What all this means is that the NSA can use Hadoop, or a similar program to take in huge amounts of data of all kinds and sorts, store it cheaply, and immediately get to work on it. With sufficient computing power, real-world data could be analyzed in close to real time.
Maybe the NSA has supercomputers for big data mining, but with programs like Apache Drill and ordinary servers, you too can hunt down answers hidden in petabytes of data in seconds.
Source: Apache.org
The NSA isn't the only one working on this kind of speedy processing of massive data sets. Apache Drill is a relatively new open-source project that's building a distributed system for interactive analysis of large-scale datasets. Inspired by Google's Dremel research, Drill is designed to scale to 10,000 servers and query petabytes of data in seconds. Companies like IBM, HP, and Teradata are already making hundreds of millions of dollars helping customers like GE, Walmart, and Wells Fargo extract useful business information from petabytes of what once seemed like unrelated, even irrelevant data.
Still other companies, like Facebook, Google and Microsoft, use every bit of your data that comes their way from your use of their search engines and services to present you with customized ads. They've been using the triad of big data, traffic analysis, and metadata to make our Web experience more engaging for over a decade.
Good-bye privacy
Put it all together and what do you get?
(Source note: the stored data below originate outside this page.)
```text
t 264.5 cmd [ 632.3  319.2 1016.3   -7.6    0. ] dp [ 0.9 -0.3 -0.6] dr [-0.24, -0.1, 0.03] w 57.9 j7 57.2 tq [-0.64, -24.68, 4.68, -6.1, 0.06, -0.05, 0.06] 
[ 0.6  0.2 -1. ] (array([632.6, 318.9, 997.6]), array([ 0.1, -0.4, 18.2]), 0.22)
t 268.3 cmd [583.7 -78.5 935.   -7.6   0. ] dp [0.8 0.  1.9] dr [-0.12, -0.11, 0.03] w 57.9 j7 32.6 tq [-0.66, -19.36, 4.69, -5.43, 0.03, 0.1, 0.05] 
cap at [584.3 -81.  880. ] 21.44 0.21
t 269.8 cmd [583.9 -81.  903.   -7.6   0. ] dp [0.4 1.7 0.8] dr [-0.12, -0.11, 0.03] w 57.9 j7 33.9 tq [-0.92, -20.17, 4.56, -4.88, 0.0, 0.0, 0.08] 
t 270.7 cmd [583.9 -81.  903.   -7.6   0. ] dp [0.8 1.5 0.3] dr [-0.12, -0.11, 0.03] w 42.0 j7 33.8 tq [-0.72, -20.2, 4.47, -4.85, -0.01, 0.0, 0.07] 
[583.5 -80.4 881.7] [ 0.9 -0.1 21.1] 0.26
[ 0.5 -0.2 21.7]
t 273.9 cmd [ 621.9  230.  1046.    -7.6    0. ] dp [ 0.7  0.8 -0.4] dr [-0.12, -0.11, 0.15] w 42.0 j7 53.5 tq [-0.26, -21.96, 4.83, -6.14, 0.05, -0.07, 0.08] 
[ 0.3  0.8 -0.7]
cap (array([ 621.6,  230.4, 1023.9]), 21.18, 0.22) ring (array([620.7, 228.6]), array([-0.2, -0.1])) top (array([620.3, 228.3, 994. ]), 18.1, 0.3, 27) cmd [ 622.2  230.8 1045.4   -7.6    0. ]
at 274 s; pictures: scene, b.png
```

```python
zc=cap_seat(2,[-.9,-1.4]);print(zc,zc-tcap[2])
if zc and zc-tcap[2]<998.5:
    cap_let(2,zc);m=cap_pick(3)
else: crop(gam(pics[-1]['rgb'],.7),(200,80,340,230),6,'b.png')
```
You get a world where even if the NSA isn't actually looking at your Internet messages' content or listening to your phone calls, they can already find out a vast amount about you, whenever they want.
In the meantime, all the major Web companies are already doing the same things. We traded our privacy for the convenience of a customized Web experience years ago.
It's not just that the NSA has long been looking into our affairs that we've been oblivious to for years, it's that we gave up our privacy to businesses ages ago as well.
Ready or not, like it or not, welcome to the 21st century and the death of privacy.